This post describes the impact DevOps methodologies and tooling can have at established companies on their existing governance controls. I’ve been on a journey the past few years in exactly this space and thought sharing that journey might be interesting for others. To be clear, the journey is still very much in flight. Some of what you’ll read is aspirational, some is actual and some has evolved.
Early in my career, I was part of a team of five engineers at a small microelectronics company. We did everything. Milling the hardware fixtures for our test systems. Writing the software to execute a suite of tests on a particular hybrid electronic device. Recording, packaging and sending the test data. Internal auditing ourselves…what? Whatever the task was, one or all of us would take it on.
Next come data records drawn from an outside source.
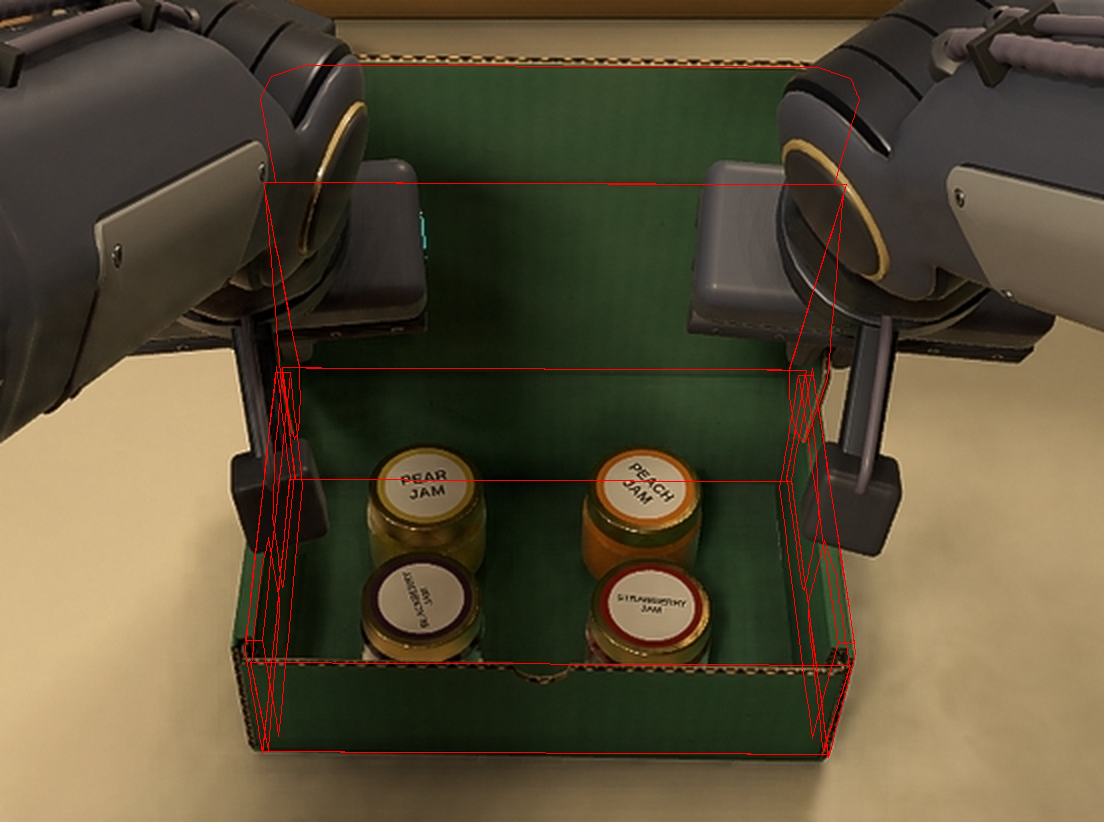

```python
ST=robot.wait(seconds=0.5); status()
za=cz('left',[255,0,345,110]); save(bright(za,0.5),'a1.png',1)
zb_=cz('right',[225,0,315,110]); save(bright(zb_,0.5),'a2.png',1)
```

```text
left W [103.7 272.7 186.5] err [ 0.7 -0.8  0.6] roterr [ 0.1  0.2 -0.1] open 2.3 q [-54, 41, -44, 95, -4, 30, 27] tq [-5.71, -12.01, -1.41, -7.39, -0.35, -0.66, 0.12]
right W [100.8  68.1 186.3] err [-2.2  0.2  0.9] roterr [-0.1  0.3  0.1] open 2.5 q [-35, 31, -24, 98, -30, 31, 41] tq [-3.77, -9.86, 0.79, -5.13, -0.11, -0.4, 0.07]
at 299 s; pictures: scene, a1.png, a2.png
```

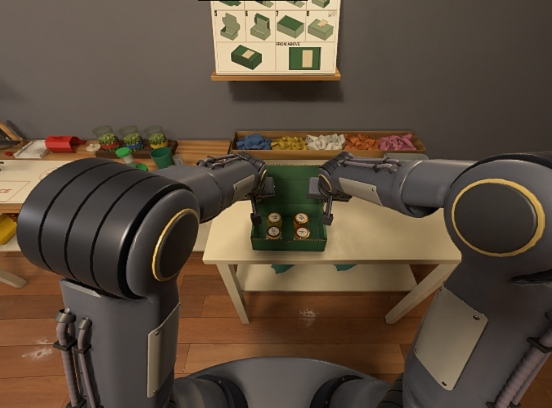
Fast forward and I was working at a company writing software for point-of-sale systems. For one particular project, I needed a server and submitted a request to the “infrastructure team”. Approximately 3 months later, a meeting shows up on my calendar and we talked about what that server should be, why I needed it, how long it would be before I got it, etc. Once the server was delivered, there was a whole other “release management” team I needed to engage to get builds and deploys running. This was when I started to understand the concept of segregation of duty and the governance controls that require it.
In my current role, I work in the infrastructure engineering space, we build servers, we deploy apps, we harden for PCI and we do all other sorts of odd jobs. I’ve been faced with a challenge: how can I ensure my engineers don’t have to monitor a queue and how can I ensure the developers and site reliability engineers (aka full stack engineers) are able to deploy at will and not have to wait in an infrastructure queue. It is our queue the application developers dread. To our application developer partners the answer is easy: “just let me log into the server. Oh, and can I just build my own servers too?” This is where my Information Security and Governance partners remind me, we have controls, our vendors and our legal contracts require us to follow those controls and simply letting the application development engineers on the servers, with full control, is unacceptable.
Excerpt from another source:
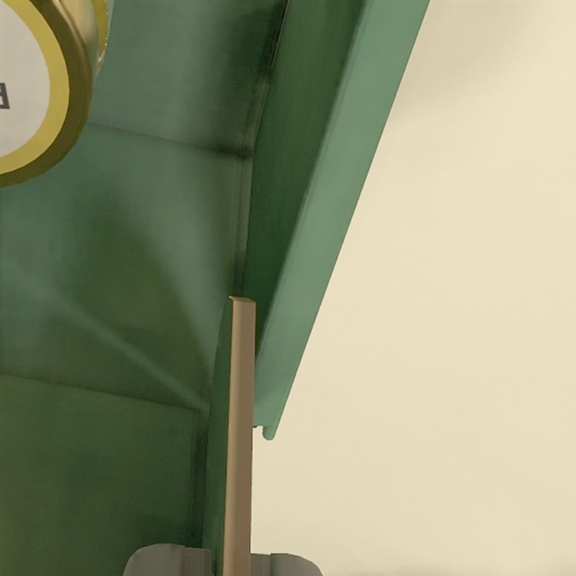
I found myself in an interesting spot. I identify as a software engineer, being able to do whatever I want is super appealing. As someone accountable for the infrastructure engineering discipline, I understand the controls and the ramifications of not adhering to those so what my engineering mind wants to do is super appalling. I figured there had to be some happy place between appealing and appalling. I discovered these governance controls are not set in stone, we can talk about them, evolve them to reflect how the teams work best and align them to agile and DevOps methodologies. Thus the journey began.
I’m a big fan of this framework when it comes to tackling architecture, process, engineering and general problem solving: [problem > attributes of problem > pattern to be solved > potential solutions > solution]
Here are the problem statements to define the starting point of reality:
- My governance controls required the concept of segregation of duties between infrastructure and application teams
- Application teams practice both agile and DevOps principles and embody site reliability engineering methodologies
- Site reliability engineers need to support their applications
- Application deployments cannot be deployed, manually on the server, by the developer who performed the coding to ensure collusion is prevented
- Only infrastructure engineers are allowed to be “root” on servers
- Only infrastructure engineers are allowed to even log onto a server
- Periodic reviews are conducted to collect evidence to demonstrate all of these statements are accurate and being met
If I boil these problem statements down to attributes that define a desired behavior for the problem, I have three. To me these are simple attributes:
- Engineers are unable to take unilateral action on production changes
- Engineers are able to access servers at appropriate levels for support
- Unexpected actions are detected
These attributes are generalized to engineer rather than infrastructure or application developer. Infrastructure as code is a thing, we should generalize the craft of engineering between infrastructure and applications because there are all sorts of automation parallels that we’ll benefit from. Taking each attribute to a deeper level…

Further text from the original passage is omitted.